On the other hand, an equally pertinent point is that the GDPR, as well as Google Play’s improved app scrutiny process, represents a big app-cleaning broom for sweeping out malicious and privacy-compromising apps and preventing their introduction to the Play Store.

This may represent “forgone innovation” for some, but others might see it as a badly needed spring clean and a most basic app examination process that still needs considerable improvement. Notably, several studies indicate many apps continue to have only questionable compliance with the GDPR.

Gatekeepers

But the main problem is that the study ludicrously ties “innovation” to apps built on more data gathering and less personal privacy, thus endorsing the very surveillance capitalism construct that, in provable ways, inhibits real innovation and keeps the app and tech market in the tight grip of a few “gatekeeper” tech giants.

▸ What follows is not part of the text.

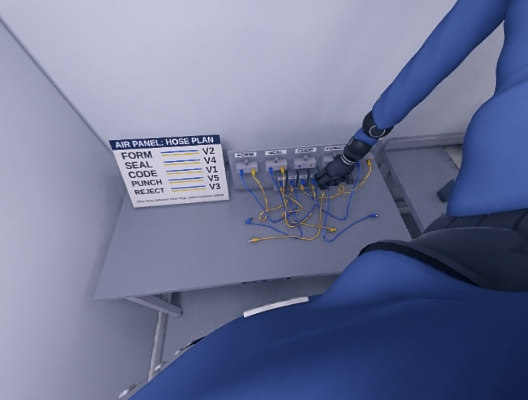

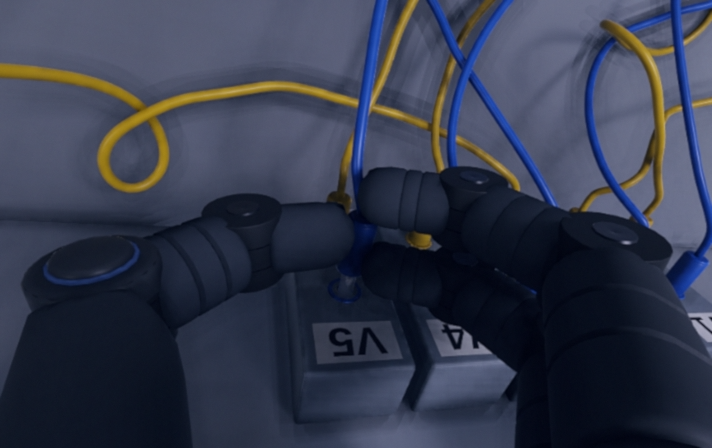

As the 2021 Oxford study shows, third-party tracking – easily the most invasive and pervasive – remains "a significant and ubiquitous privacy threat in mobile apps" with a "concentration of tracking capabilities among a few large gatekeeper companies". Namely, and in order of dominance: Alphabet/Google, Facebook, Microsoft, Twitter, Amazon and Verizon.

If such widespread data harvesting, auctioning and brokering were properly halted by the GDPR, and an end brought to the toxic environment in which data – and thus, personal surveillance – are a business norm, the grip of the powerful few would be significantly loosened. Then new market opportunities could truly open up and real innovation could flourish.